Alabama’s new law sets up time-consuming inquisitions. It requires district attorneys to cross-examine minors who want an abortion without parental approval, and it allows DAs and lawyers for fetuses to call witnesses to testify against the pregnant girls. Under this measure, a judge can adjourn bypass hearings for long periods of time, and a judge can disclose the minor’s identity to any person who “needs to know.” If a minor’s parents become aware of a bypass hearing—which the Supreme Court intended to be confidential—the law allows the parents to participate in the hearing and be represented by a lawyer.

In other words, Alabama’s law is unprecedented. But the practice of appointing attorneys to represent fetuses in judicial bypass hearings is not. An Alabama judge tried to appoint representation for a fetus in the state’s very first bypass hearing in 1987. A 1988 Ms. cover story on that case reported that the judge, Charles Nice, reassigned an attorney who wanted to represent the minor to represent the minor’s fetus instead. The attorney refused to cooperate, and Judge Nice dropped the idea.

The fetus is way more important than the woman or girl who contains the fetus. If the fetus is born a girl…well she loses most of her importance right then and there. It’s kind of like the way a new car “depreciates” as it’s driven off the lot.

Comments

  1. brett says

    I have no idea of what judgment will come out of that imbecilic Fifth Circuit of Appeals, but this sounds like a clear violation of the “bypass” concept if the parents can be notified.

  2. iknklast says

    The lesson to girls? Don’t get pregnant unless you’re old enough to legally abort – then make sure you get pregnant in some other state, because our abortion laws have closed down most clinics.

    I SO BELIEVE the talking point that there is no war on women. Oh, yes, I so believe that…if you believe that, clap your hands! What’s this? Silence?

  3. Silentbob says

    Another example of Poe’s Law. I would have chuckled if this were in the Onion.

    How’s this attorney supposed to consult with their client? Stethoscope?
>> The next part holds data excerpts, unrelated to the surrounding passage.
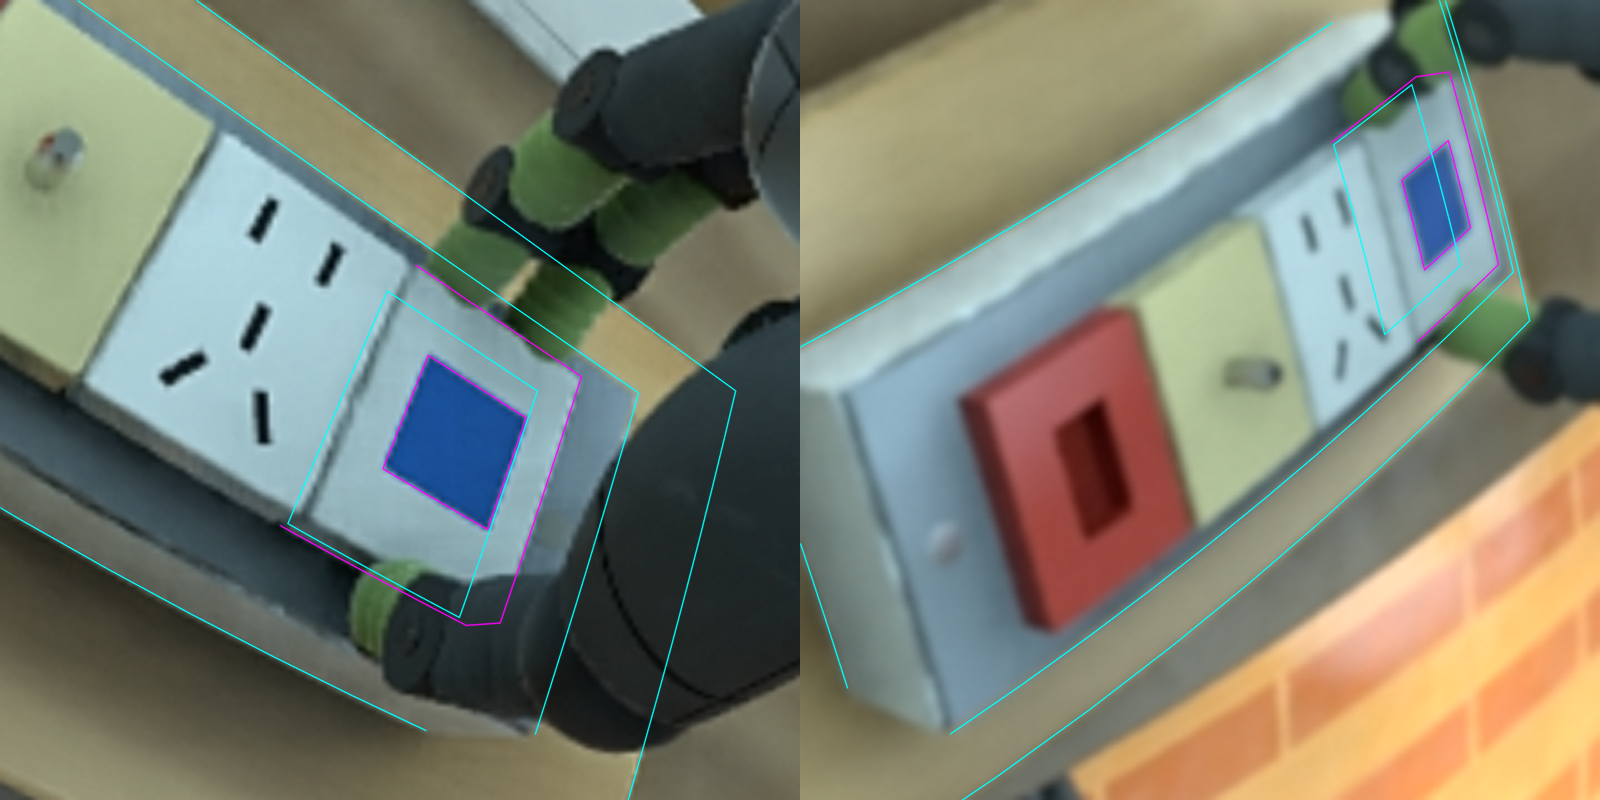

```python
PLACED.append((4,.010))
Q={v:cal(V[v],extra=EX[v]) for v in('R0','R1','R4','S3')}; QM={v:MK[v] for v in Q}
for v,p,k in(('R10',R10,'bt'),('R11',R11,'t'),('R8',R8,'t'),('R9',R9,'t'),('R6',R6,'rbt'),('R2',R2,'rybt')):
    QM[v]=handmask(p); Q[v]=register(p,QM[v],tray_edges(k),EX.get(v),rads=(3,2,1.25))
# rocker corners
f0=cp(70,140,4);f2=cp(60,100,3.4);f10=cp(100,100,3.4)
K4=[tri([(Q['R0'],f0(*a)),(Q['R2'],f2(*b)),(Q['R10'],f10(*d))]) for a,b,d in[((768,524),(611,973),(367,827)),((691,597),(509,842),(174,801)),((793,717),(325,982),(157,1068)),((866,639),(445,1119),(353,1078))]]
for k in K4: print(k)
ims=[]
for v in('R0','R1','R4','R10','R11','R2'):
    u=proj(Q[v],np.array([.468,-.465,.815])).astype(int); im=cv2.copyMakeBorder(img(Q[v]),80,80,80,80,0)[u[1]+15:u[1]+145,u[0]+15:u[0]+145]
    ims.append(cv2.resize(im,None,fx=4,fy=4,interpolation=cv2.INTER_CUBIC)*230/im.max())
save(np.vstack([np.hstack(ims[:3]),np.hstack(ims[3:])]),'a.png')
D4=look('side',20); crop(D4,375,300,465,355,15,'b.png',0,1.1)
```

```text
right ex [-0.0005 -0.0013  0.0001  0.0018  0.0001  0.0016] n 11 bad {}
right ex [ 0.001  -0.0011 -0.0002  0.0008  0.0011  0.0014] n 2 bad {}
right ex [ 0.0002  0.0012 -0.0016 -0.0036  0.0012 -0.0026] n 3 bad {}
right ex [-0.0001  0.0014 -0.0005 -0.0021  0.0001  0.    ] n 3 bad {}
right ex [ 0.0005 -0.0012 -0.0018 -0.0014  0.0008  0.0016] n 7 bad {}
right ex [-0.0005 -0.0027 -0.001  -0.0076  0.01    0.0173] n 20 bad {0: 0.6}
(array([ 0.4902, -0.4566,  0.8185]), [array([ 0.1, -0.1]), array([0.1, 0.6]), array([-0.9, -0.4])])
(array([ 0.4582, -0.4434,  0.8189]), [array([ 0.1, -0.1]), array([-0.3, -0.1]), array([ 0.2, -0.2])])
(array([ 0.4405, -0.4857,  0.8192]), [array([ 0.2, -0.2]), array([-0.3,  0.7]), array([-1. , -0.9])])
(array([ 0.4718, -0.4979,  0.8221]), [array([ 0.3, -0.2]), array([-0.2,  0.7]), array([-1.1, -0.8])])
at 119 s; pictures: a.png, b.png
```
    “Kick once for yes, twice for no.”

  4. Eric MacDonald says

    I swear, if I were to live another ten thousand years, I would not understand the American legal system, in which it is possible for states to pass and enforce such laws. Why are individual states, where influence can be so easily brought to bear on second-rate legislators, allowed to pass laws that can intervene so arbitrarily in the lives of individuals? It simply beats me. And how is it possible to speak of the land of liberty where it is so easy to abridge the freedoms of citizens?

    There has never been a basis in common law for the standing of a foetus as a legal person. Indeed, to give legal personhood to a foetus is the thin edge of the wedge. Don’t forget, if a foetus of a minor is a legal person, then all foetuses are legal persons. This is a piece of legal idiocy which could yield dramatic results. Time to squelch it now.

  5. John Horstman says

    This is just such an absurd case of projection. Ignoring the issue of a person’s ansolute right to bodily autonomy for a minute, I imagine the rationale is to have a lawyer represent the fetus’s interests. But even accepting that framing, a fetus has no interests – it is not self-aware and can’t have abstract thoughts, and the ability to model abstract thoughts is required to predict/anticipate possible future events, a key piece of having any interst that isn’t a function of an immediate stimulus-response process. We might as well appoint lawyers to represent tapeworms when people wish to have them removed.

    Of course, the entire personhood debate is a derailing tactic anyway, because anyone who is universally accepted as a person still doesn’t have a right to use (let alone inhabit) a woman’s body without her consent, even if necessary for survival.